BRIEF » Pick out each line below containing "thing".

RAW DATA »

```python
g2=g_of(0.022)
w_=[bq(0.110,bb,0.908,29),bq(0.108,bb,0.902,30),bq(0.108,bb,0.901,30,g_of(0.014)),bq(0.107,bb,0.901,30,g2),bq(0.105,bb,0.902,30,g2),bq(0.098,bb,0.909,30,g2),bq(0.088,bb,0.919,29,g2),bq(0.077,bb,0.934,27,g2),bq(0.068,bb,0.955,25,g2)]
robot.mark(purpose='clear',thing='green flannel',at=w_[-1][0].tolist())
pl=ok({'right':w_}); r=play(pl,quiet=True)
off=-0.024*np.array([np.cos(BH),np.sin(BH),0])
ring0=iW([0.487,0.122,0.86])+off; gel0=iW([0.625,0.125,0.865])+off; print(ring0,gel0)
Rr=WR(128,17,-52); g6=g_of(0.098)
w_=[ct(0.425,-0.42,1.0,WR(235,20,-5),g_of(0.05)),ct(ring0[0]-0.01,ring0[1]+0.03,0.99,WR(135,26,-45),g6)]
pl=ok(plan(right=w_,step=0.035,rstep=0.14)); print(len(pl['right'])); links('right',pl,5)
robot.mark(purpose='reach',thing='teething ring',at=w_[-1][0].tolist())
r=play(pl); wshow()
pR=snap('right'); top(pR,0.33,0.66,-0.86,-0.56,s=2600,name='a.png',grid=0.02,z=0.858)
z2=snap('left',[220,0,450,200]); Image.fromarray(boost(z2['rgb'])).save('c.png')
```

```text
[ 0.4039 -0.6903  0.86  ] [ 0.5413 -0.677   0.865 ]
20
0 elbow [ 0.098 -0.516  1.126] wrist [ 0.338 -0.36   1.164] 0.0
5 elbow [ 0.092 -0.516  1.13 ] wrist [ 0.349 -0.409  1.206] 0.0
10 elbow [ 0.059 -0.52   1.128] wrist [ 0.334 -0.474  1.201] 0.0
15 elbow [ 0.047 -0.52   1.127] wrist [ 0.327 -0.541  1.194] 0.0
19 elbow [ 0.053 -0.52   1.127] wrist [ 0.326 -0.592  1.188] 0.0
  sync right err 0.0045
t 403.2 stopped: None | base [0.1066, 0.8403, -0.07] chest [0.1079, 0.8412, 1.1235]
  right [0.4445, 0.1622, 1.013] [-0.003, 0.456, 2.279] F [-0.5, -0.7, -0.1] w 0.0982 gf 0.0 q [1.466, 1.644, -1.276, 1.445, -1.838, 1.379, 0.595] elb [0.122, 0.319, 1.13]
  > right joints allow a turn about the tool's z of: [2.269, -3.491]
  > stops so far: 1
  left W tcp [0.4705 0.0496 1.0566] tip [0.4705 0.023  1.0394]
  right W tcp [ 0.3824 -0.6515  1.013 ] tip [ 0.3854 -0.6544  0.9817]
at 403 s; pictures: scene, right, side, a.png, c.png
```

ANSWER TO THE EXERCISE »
robot.mark(purpose='clear',thing='green flannel',at=w_[-1][0].tolist())
robot.mark(purpose='reach',thing='teething ring',at=w_[-1][0].tolist())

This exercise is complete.